Posted in Articles, Arts, Caribbean/Latin America, Media Archive, Women on 2016-12-26 17:30Z by Steven

Misty Copeland En Pointe

The Undefeated
2016-12-14

Kelley L. Carter, Senior Culture Writer

Photographs by Brent Lewis
Videos by Lois Nam, Senior Digital Producer

America’s most famous prima ballerina heads to Cuba to represent female athleticism. (Yes, athleticism.)

HAVANA, Cuba

Misty Copeland is at the barre.

She’s demonstrating a battement tendu to a group of ballerinas at a dance magnet school.

The dancers — all girls ages 15 to 17, all in black leotards, white tights and pointe shoes, and all with their hair pulled up into impeccable topknots — listen intently.

All eyes are focused on her. Copeland is speaking in English. The teen dancers only understand Spanish.

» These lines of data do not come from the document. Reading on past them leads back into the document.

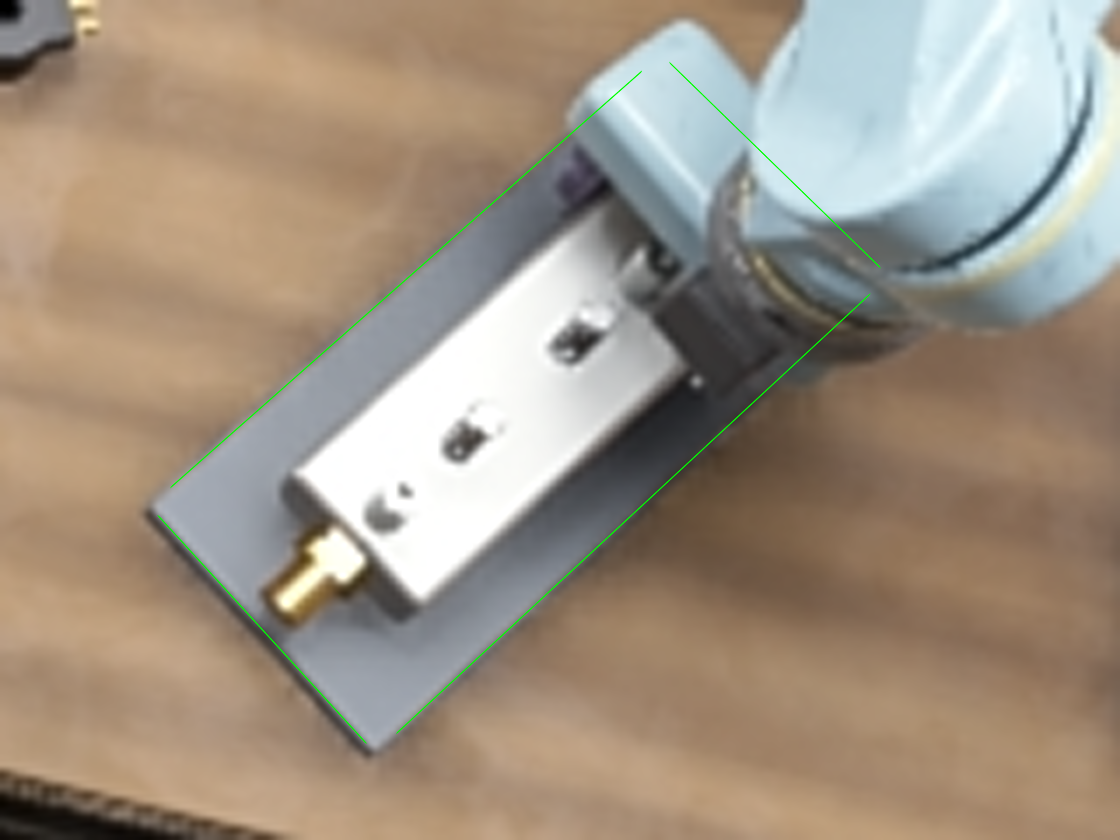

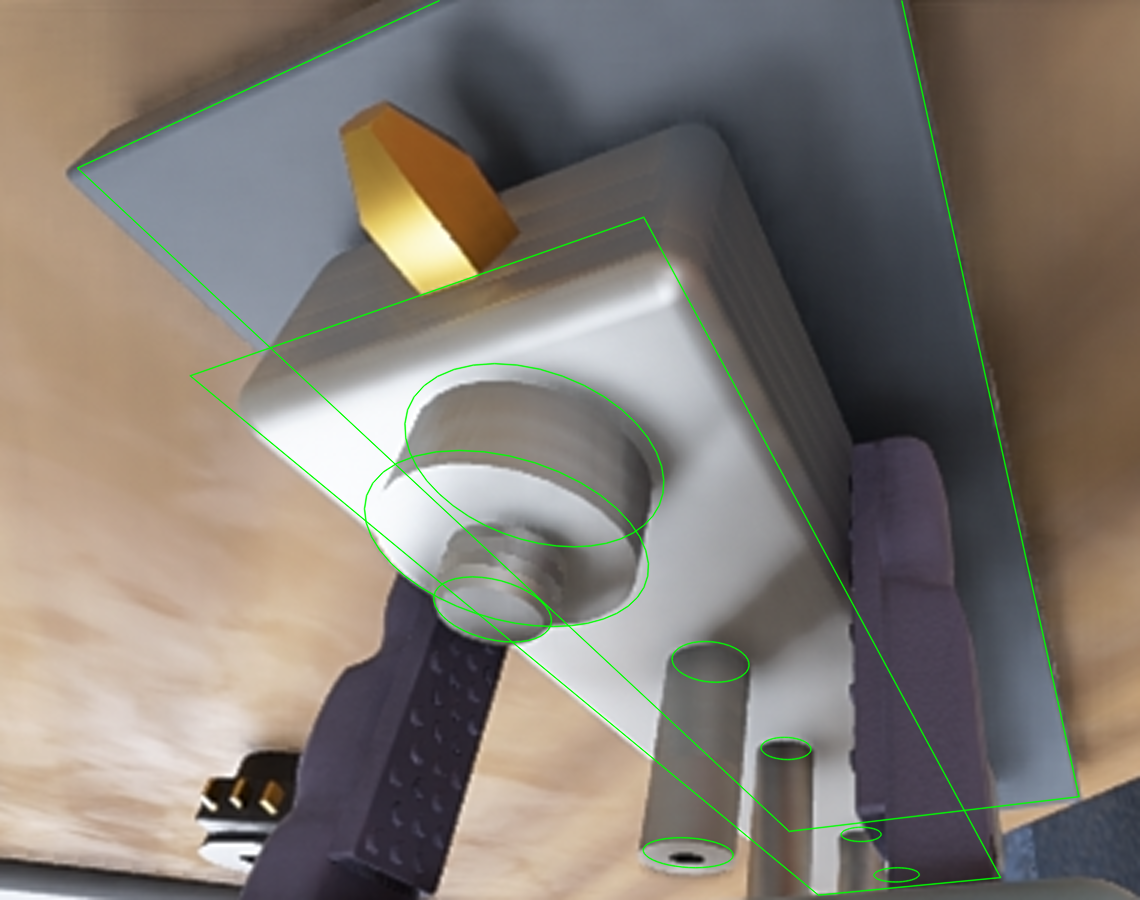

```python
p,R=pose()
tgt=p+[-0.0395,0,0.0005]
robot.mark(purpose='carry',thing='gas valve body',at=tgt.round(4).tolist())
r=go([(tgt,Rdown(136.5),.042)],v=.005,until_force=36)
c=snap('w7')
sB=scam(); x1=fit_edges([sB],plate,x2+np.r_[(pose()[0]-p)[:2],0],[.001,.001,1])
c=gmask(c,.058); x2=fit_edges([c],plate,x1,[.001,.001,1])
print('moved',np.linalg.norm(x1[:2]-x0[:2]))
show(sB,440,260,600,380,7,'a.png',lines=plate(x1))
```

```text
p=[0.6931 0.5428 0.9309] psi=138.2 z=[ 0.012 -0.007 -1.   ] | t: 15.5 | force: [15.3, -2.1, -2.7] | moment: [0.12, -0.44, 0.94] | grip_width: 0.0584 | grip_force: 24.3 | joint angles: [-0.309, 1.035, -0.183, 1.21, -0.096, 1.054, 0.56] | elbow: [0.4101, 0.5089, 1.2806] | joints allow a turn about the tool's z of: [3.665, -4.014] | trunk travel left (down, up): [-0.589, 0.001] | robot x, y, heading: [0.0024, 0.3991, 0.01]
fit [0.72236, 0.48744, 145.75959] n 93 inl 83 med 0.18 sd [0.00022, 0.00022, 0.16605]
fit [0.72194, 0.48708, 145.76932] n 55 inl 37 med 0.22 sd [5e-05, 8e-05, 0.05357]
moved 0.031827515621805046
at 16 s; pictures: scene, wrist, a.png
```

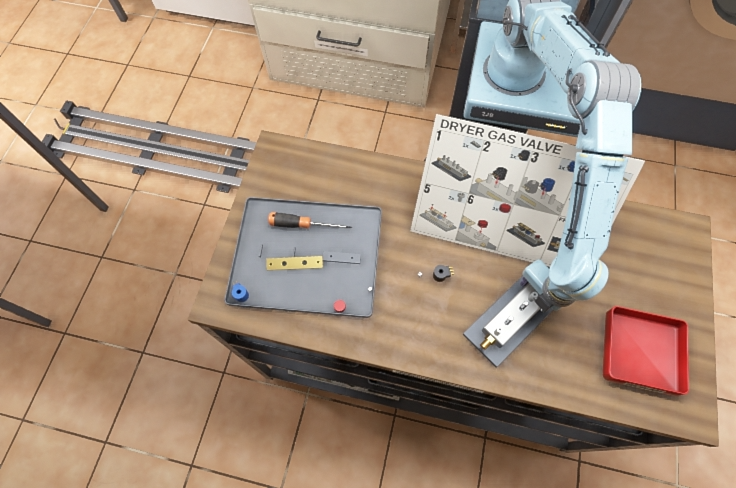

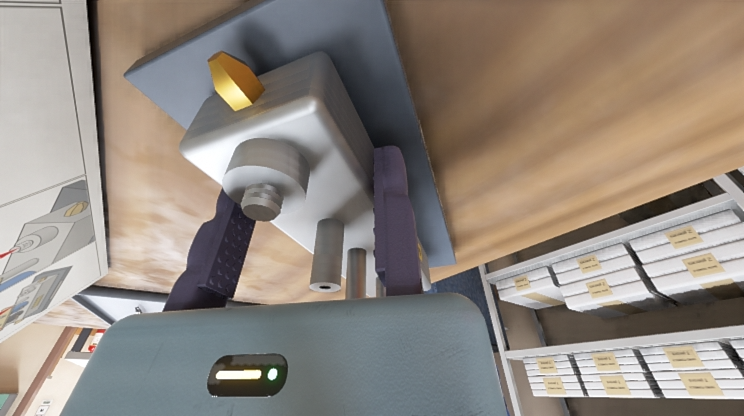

There is a language translator — Maria Luz Pereya, a former dancer herself, originally from Buenos Aires, Argentina — and she offers at one point to bring a corded microphone toward Copeland and translate. Copeland quickly shakes her head, declining her assistance in this moment. This is, after all, Havana, the capital of Cuba, an island in the northern Caribbean where, as they say, the three languages spoken and understood by all are: Spanish, baseball and dance.

And Copeland, a groundbreaking ballerina — as well as author, and newlywed — who made history last year when she became the first African-American woman to be promoted to principal dancer in the American Ballet Theatre’s 75-year history, happens to be fluent in the art of motion. “Sport and art and dance unify people,” Copeland said later, sitting on the rooftop of Havana’s The Saratoga — the same place Beyoncé and Jay Z spent their 2013 wedding anniversary. “It’s a language and a culture that people from everywhere, all over the world, can relate to, and understand, and come together for.”…

Misty Danielle Copeland got her start in ballet on the basketball court…

Read the entire article here.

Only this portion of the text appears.